May 1968 reinforced the revolutionary spirit of France, a new 1968 is in the works.
At the end of the day these revolutionary movements failed because of a clear lack of leadership. The entrenched stalinist parties of the time were too subservient to the soviet bureaucracy, whose only concern was remaining in power in the USSR at all costs. Their power hungry stance led them to collaborate with capitalist governments to the detriment of the workers of the world. The middle years of the twentieth century can be summed up in two words: stalinist betrayal.
Revolutions take place in times of flux – society must be going through some sort of transition – from boom to bust, from peace to war, for example. Humanity today is going through the greatest challenge humans will ever face – the “climate crisis”. The time is ripe for change, as can be seen across the globe today – there’s unrest in Hong Kong, Sudan. The United Kingdom and Europe are going through Brexit, the climate strike/extinction rebellion is starting to get traction in the west. The outlook today is very different to what it was in 1968, back then capitalism was on the rise, it could afford to give back a little to the workers. The Soviet Union also played a role – it was necessary for capitalists to show that their way was better, so they had an incentive to give their workers a better standard of living, in order to prove that capitalism was superior. Now that “socialism” in the former Soviet Union is dead that incentive has disappeared, times are tougher in that resource extraction is hitting hard, physical limits – we are running out of natural resources, no amount of magical thinking i.e. economists’ talk of decoupling economic growth from environmental degradation, will fix that.
The bourgeoisie is much weaker today than it was in ’68, the wars in Iraq and Afghanistan have no end in sight, Venezuela continues to be a thorn in the imperialists’ side. If it were stronger, the US ruling class would have succeeded in overthrowing Maduro by now.

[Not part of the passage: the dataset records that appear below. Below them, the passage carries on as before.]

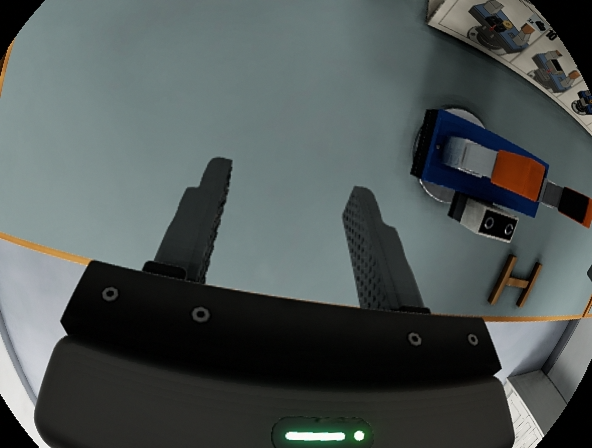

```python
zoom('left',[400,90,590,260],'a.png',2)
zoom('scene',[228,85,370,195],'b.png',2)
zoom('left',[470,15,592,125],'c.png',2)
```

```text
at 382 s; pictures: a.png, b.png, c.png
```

One final thing to mention is that the extinction rebellion people have been set up, from the beginning, as a sort of pressure valve that will allow folks to vent, without ever challenging the power of the capitalists responsible for the crisis. That is the reason behind their “no politics” line. As it stands today the extinction rebellion is a dead end, it has been co-opted by corporate interests before it even got started. We, as marxists, must educate the public and make the connection between capitalists and the damage they do in the pursuit of profit, they are responsible and must be held accountable. In brief, socialism is the only way forward.